For children with high-grade III to grade IV lesions, cricotracheal resection (CTR) is an alternate surgical option. The anterior portion of the cricoid ring is removed with the associated stenotic segment of airway, and the distal trachea is anastomosed to the remaining cricoid posteriorly and to the inferior thyroid cartilage anteriorly. The procedure requires significantly more dissection around the airway, and therefore carries a greater risk to the recurrent laryngeal nerves than does LTR, but may offer better odds of operation-specific decannulation in selected patients [20, 21]. Ikonomidis et al. have shown CTR to be safe and effective in children weighing less than 10 kg, but did find a high rate of post-op dysphonia (71 %) [20].

In patients with high-grade stenosis, inflammatory subglottic obstruction, or severe concomitant cardiac or pulmonary disease, tracheostomy may be the best initial option. This allows time for growth and for other medical comorbidities to be brought under control. Airway expansion surgery and decannulation can then be pursued under less acute circumstances.

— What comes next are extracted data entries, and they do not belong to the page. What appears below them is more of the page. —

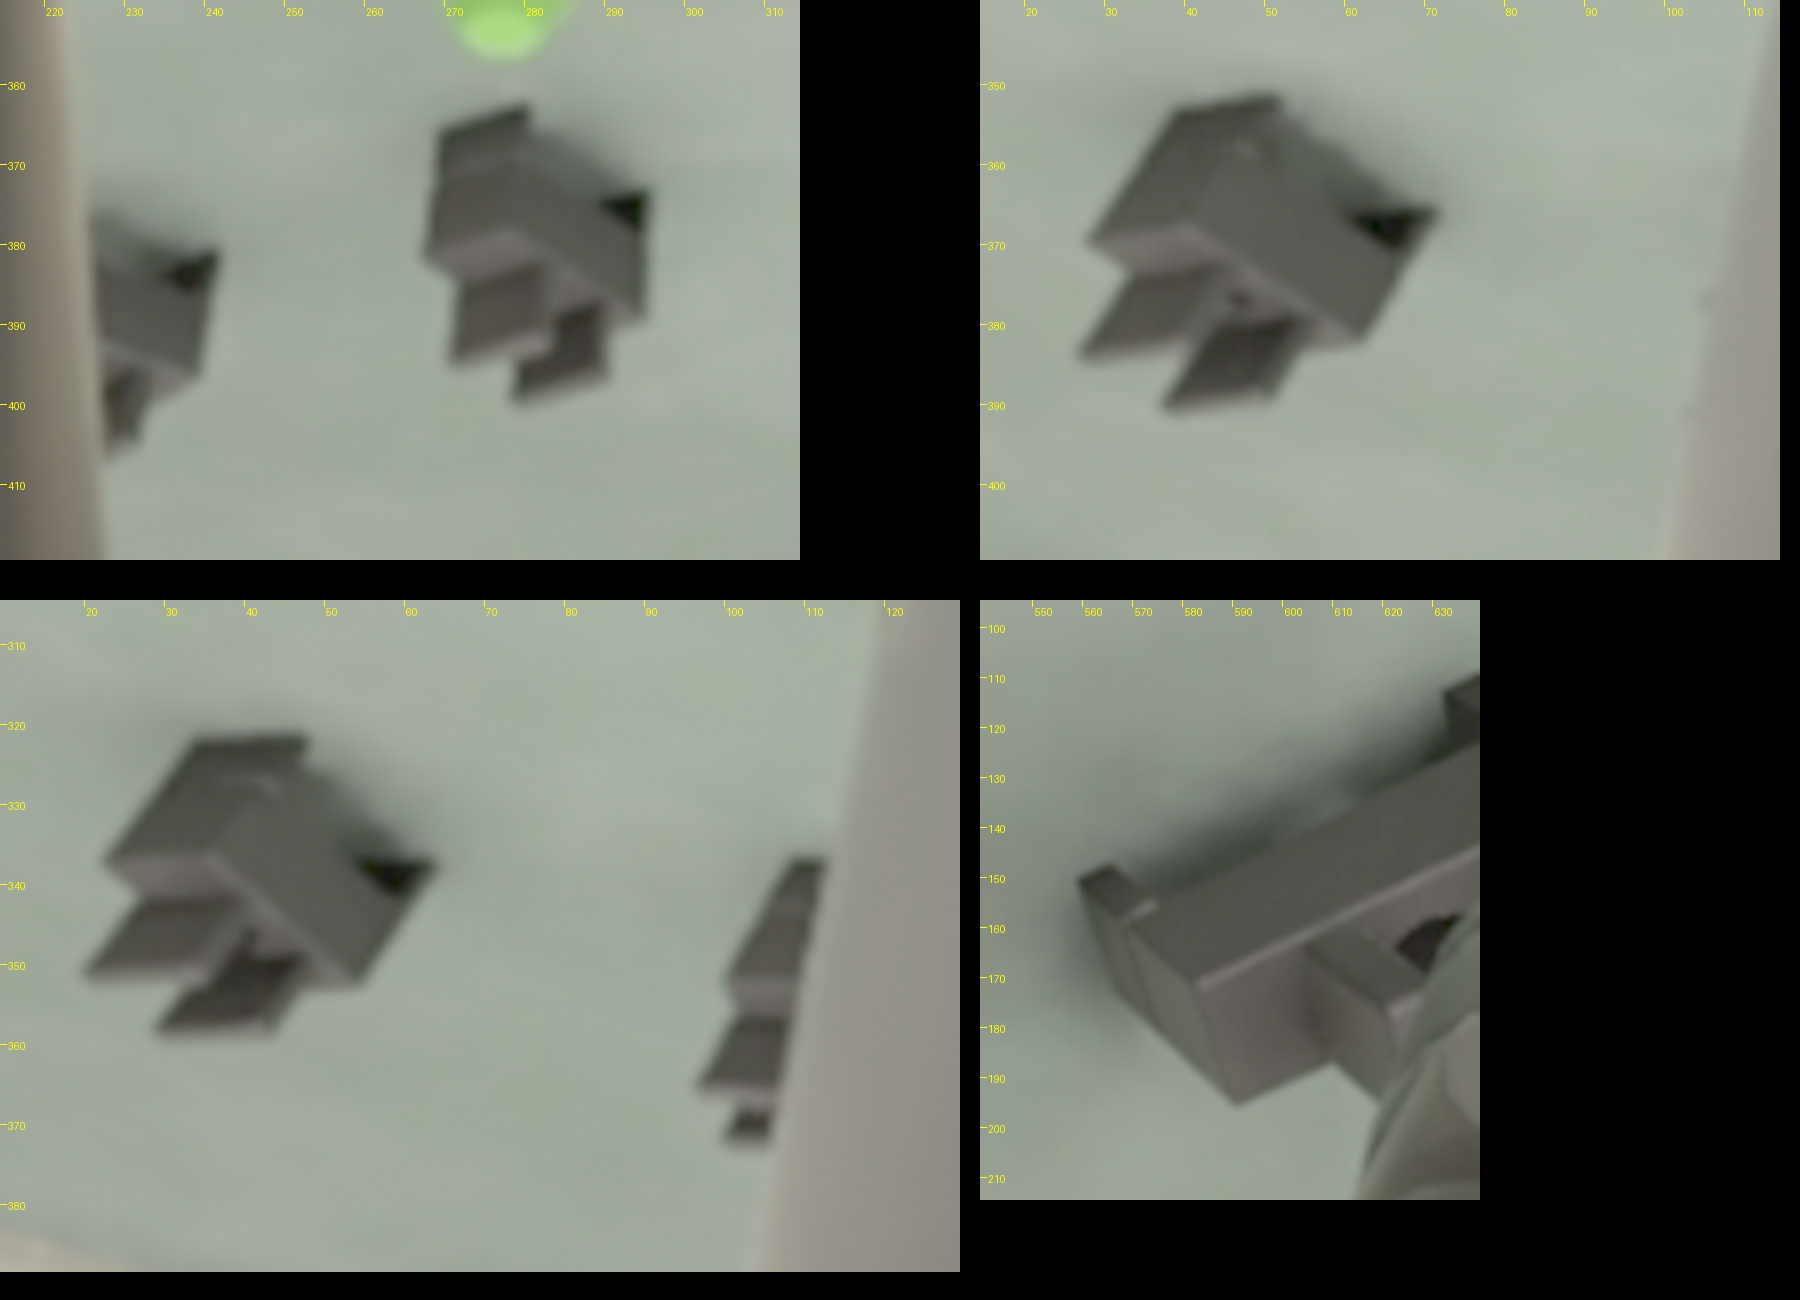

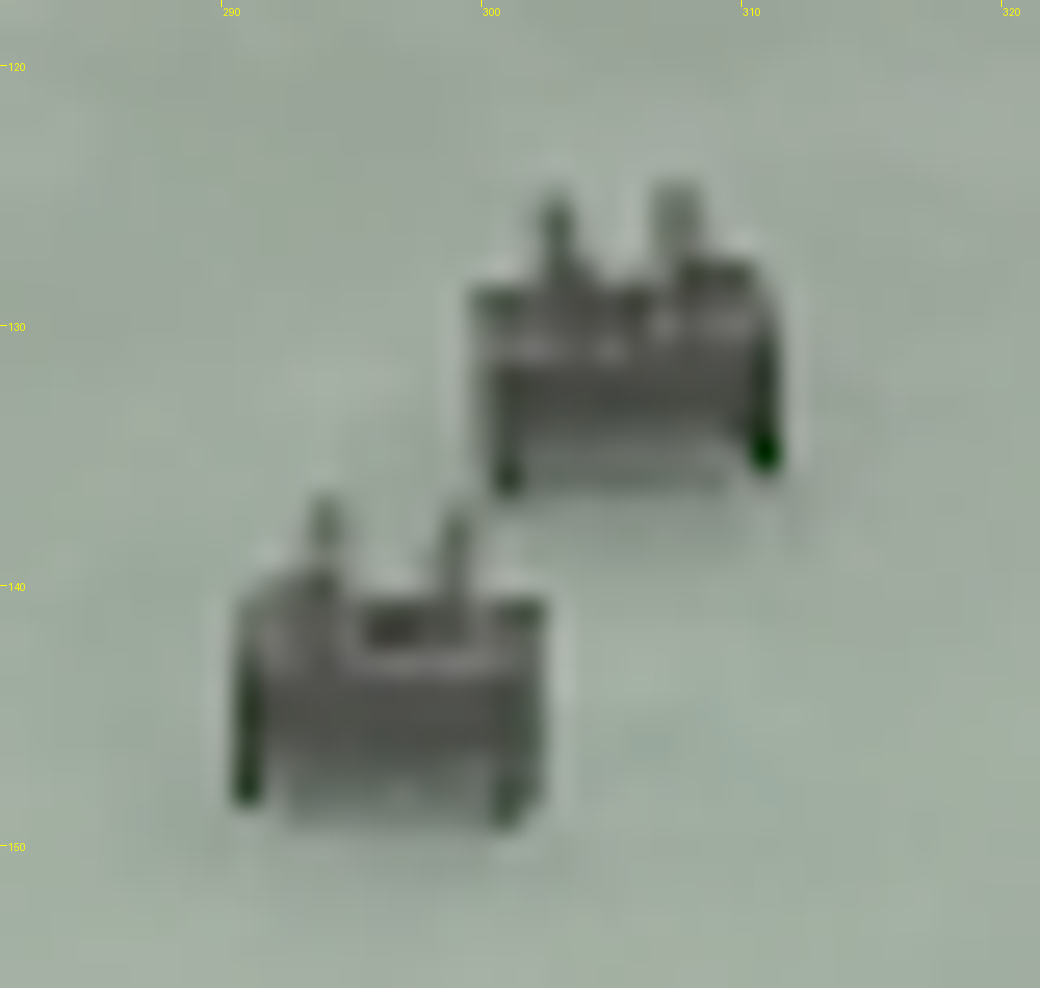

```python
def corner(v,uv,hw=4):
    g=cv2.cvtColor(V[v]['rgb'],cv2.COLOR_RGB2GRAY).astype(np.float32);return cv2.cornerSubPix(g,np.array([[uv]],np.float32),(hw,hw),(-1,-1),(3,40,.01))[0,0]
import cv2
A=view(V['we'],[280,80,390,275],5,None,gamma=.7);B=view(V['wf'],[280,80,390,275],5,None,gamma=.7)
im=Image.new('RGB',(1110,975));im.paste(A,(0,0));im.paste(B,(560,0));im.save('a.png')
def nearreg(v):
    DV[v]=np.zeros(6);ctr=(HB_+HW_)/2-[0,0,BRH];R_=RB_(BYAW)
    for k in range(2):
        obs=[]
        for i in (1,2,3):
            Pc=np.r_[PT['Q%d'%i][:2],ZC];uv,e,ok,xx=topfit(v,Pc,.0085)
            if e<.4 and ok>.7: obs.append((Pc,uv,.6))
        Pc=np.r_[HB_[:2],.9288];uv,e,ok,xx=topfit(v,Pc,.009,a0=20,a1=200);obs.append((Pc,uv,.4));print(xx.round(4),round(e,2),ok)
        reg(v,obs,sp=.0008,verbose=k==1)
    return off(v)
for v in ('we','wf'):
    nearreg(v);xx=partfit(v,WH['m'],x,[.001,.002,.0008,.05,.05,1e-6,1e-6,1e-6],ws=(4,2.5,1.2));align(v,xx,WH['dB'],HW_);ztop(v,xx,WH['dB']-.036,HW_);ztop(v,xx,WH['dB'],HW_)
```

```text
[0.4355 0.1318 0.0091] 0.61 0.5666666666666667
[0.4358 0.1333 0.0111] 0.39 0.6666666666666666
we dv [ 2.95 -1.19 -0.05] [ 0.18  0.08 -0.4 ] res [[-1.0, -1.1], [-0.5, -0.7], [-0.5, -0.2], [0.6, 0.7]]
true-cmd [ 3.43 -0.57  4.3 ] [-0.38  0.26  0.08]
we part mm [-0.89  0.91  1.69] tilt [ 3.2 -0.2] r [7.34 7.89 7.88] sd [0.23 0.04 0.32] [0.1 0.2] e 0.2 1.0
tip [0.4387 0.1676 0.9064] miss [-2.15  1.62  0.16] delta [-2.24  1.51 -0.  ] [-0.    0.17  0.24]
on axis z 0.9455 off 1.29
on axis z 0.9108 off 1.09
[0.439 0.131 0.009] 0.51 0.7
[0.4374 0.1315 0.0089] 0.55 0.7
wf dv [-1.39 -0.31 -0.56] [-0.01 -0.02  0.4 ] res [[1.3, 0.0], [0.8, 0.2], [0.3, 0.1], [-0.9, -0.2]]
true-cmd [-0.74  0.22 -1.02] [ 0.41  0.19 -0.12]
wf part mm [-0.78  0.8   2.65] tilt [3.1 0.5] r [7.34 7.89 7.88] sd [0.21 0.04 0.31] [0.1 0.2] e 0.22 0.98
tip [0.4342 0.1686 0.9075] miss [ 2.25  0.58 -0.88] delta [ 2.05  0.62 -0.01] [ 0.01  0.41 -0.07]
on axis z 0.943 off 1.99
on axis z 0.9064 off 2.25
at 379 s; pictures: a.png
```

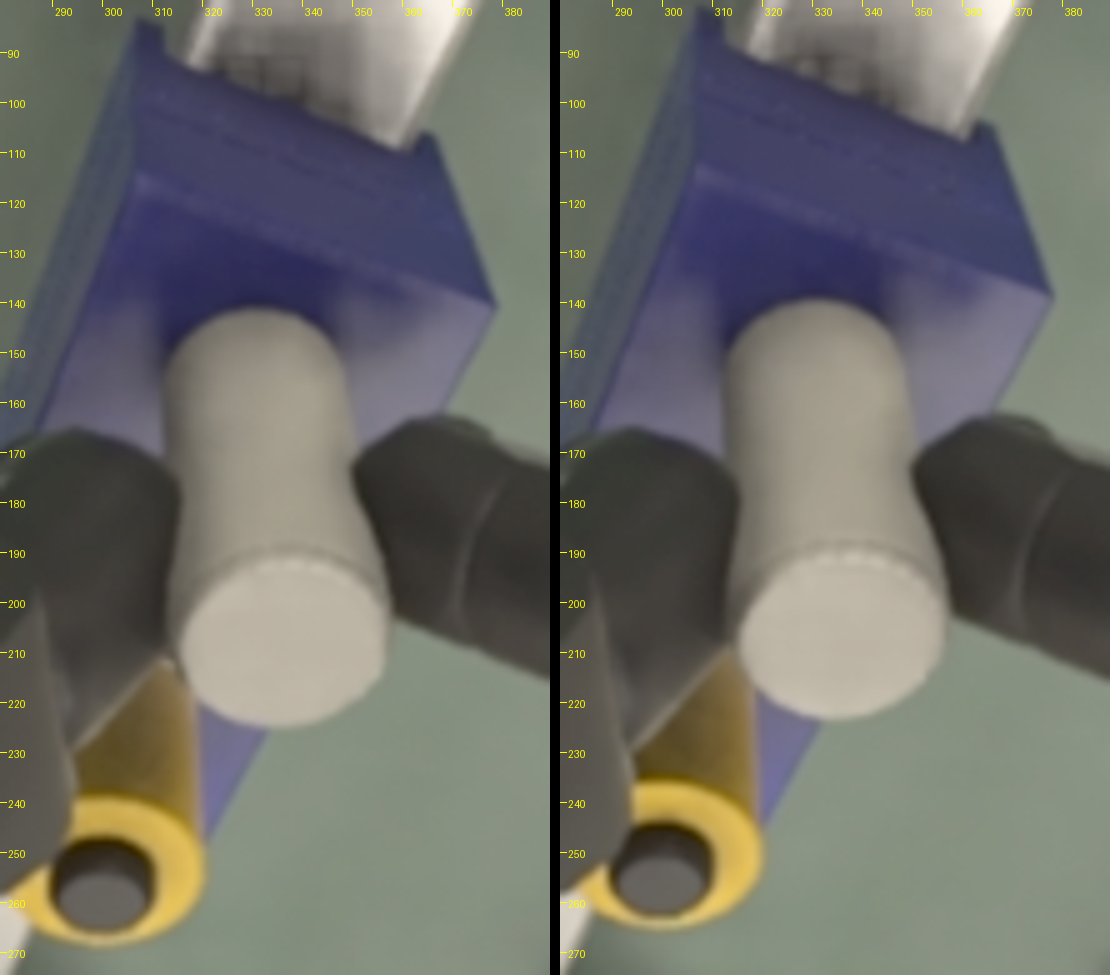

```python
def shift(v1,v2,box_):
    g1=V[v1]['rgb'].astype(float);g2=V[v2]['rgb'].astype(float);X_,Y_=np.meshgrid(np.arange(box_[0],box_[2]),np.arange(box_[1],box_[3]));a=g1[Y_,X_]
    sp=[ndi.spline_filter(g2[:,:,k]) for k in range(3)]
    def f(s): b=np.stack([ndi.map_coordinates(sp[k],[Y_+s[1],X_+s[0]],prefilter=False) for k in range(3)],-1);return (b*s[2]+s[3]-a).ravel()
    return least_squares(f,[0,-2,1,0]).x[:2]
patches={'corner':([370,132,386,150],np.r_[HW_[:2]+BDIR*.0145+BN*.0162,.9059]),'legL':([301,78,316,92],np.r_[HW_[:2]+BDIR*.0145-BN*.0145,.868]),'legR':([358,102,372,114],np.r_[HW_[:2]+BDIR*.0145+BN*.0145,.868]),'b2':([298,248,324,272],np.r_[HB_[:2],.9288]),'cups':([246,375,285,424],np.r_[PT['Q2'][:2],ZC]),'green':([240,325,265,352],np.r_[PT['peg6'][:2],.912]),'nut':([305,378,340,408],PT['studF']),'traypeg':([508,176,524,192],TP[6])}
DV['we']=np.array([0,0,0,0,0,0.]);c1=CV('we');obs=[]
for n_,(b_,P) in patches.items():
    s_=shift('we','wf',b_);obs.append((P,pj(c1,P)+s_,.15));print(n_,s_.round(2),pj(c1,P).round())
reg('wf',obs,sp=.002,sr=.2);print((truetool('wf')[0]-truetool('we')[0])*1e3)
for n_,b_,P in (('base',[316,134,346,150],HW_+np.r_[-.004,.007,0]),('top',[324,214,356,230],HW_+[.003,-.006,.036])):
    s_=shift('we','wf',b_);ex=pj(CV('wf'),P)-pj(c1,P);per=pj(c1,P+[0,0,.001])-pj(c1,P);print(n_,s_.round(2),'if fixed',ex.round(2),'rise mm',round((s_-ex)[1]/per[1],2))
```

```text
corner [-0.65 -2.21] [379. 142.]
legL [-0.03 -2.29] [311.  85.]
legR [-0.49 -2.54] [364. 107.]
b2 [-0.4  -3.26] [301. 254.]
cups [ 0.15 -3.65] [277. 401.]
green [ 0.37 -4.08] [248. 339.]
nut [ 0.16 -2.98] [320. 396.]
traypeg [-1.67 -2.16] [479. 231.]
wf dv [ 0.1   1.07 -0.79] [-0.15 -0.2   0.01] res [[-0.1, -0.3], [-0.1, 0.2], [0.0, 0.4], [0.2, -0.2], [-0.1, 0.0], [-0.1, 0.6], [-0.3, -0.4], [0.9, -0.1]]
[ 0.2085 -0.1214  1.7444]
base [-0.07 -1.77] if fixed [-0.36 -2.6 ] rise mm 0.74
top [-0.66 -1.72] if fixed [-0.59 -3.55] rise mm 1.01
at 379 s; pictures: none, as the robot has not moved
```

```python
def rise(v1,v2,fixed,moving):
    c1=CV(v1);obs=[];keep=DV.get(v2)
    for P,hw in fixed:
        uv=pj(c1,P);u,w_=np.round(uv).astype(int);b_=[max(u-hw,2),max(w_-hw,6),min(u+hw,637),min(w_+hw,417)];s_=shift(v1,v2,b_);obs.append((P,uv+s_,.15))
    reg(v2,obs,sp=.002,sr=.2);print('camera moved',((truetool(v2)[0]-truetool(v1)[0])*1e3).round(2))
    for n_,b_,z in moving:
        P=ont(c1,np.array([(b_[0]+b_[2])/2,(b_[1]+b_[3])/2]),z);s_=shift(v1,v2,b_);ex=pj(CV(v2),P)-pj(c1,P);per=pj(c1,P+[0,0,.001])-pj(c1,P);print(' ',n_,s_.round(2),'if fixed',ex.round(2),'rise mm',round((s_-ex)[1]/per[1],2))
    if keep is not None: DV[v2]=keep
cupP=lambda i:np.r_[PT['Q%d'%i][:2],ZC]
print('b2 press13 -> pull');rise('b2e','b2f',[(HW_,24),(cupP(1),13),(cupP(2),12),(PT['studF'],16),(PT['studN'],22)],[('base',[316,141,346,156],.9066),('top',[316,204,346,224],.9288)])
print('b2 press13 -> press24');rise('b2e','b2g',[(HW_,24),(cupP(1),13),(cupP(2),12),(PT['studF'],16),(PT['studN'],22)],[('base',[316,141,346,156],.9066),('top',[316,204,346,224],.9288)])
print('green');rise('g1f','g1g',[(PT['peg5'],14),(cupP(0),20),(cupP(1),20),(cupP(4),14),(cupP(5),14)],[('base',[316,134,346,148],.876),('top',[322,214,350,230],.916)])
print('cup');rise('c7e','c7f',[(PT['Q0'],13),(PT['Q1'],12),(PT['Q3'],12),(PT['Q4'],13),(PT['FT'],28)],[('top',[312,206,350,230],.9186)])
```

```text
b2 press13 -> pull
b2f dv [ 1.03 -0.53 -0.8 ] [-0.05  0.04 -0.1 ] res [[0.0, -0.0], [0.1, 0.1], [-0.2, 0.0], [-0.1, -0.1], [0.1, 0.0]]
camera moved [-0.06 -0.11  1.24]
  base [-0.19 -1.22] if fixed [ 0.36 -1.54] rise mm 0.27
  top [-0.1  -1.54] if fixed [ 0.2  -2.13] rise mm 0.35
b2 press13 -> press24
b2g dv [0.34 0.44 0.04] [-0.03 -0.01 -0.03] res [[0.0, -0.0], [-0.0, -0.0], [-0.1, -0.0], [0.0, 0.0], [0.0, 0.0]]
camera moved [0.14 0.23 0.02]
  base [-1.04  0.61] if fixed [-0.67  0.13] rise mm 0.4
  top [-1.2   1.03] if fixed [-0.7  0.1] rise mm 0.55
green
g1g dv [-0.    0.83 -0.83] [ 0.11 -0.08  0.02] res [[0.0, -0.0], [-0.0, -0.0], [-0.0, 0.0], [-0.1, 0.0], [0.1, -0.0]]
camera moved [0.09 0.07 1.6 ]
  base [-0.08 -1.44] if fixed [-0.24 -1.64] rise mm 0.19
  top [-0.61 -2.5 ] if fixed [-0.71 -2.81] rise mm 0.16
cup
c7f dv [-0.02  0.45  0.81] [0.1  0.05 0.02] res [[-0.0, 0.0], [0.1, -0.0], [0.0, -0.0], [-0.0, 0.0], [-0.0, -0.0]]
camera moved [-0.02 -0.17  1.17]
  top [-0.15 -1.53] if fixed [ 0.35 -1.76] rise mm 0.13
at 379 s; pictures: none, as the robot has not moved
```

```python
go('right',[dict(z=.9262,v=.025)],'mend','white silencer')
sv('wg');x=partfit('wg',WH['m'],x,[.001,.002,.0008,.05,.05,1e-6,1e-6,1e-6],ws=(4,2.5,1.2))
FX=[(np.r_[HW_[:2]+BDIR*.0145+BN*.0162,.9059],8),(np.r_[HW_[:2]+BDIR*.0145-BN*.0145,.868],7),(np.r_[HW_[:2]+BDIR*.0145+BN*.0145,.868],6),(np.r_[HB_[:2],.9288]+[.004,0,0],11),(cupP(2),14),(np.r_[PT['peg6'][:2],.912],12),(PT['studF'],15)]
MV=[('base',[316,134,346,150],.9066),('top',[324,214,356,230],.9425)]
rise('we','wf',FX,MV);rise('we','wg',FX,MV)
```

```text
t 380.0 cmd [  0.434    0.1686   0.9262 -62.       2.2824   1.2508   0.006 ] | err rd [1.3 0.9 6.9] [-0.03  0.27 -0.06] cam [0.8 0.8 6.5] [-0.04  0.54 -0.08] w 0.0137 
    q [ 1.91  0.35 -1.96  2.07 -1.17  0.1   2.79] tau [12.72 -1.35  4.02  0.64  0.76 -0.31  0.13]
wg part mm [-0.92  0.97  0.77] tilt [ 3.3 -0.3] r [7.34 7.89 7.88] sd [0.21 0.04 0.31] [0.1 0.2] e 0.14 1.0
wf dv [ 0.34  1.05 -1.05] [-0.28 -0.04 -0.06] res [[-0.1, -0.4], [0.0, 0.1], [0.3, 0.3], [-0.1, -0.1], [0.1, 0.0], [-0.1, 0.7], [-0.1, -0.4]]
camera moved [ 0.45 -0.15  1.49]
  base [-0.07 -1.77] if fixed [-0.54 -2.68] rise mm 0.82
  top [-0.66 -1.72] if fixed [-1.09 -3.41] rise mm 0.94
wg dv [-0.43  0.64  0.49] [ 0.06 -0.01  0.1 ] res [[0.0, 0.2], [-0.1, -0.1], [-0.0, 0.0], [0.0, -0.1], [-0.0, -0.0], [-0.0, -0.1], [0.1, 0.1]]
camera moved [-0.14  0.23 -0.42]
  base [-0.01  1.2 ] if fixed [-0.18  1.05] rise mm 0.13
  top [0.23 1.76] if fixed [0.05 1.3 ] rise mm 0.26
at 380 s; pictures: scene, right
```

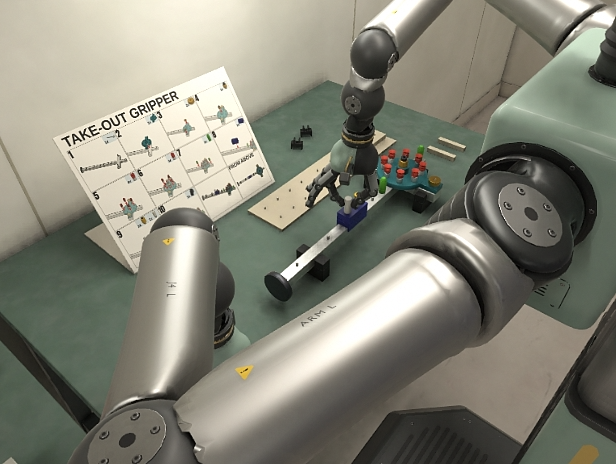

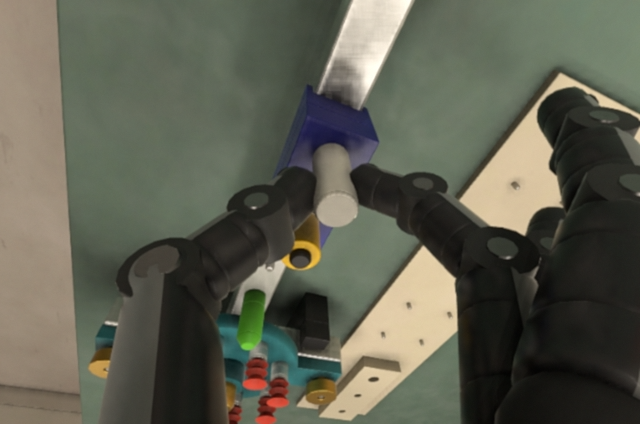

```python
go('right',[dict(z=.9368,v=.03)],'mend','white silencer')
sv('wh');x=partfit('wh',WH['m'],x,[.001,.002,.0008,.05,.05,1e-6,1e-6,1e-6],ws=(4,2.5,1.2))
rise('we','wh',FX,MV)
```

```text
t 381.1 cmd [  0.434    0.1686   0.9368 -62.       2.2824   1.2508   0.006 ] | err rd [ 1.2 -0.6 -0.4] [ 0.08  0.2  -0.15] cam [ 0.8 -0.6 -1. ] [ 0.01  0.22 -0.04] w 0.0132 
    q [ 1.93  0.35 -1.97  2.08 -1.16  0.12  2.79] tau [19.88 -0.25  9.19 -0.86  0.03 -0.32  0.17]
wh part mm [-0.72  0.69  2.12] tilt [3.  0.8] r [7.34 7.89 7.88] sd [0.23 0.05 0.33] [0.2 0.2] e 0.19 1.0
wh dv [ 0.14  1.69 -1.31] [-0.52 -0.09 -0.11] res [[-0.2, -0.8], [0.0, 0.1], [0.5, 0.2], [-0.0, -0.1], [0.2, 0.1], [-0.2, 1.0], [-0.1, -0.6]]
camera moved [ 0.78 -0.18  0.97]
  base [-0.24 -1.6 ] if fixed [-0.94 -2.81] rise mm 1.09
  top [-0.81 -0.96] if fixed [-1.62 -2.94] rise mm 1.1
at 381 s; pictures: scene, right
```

Tracheostomy in the neonatal period is not without risk, though. The risk of mortality directly attributable to pediatric tracheostomy status is 0.5–1 % in the United States, with as many as 43 % of patients experiencing serious complications such as tube occlusion and accidental decannulation [22, 23]. Recent research has also suggested that neurodevelopmental outcomes may be worse among preterm infants who require tracheostomies [24].

Congenital SGS the third most common cause of neonatal stridor, and is thought to represent between 5 and 15 % of airway malformations [25, 26]. Congenital SGS refers to abnormal development of the cricoid ring, often resulting in a thickened, irregular structure imparting an elliptical shape to the subglottic airway. The true incidence of congenital SGS is unknown, as most infants with significant levels of obstruction are intubated at birth, thus making it very difficult to differentiate between acquired and congenital pathology.

In early embryonic development, the respiratory tree and foregut freely communicate. As the embryonic trachea is separated from the esophagus by the esophago-tracheal membrane, the epithelium of the airway proliferates rapidly, resulting in complete occlusion of the larynx and trachea. Recanalization is typically complete by the 7th week of gestation. Varying degrees of pathology may result when recanalization is incomplete, ranging from laryngeal webs to mildly obstructive subglottic shelves to complete atresia.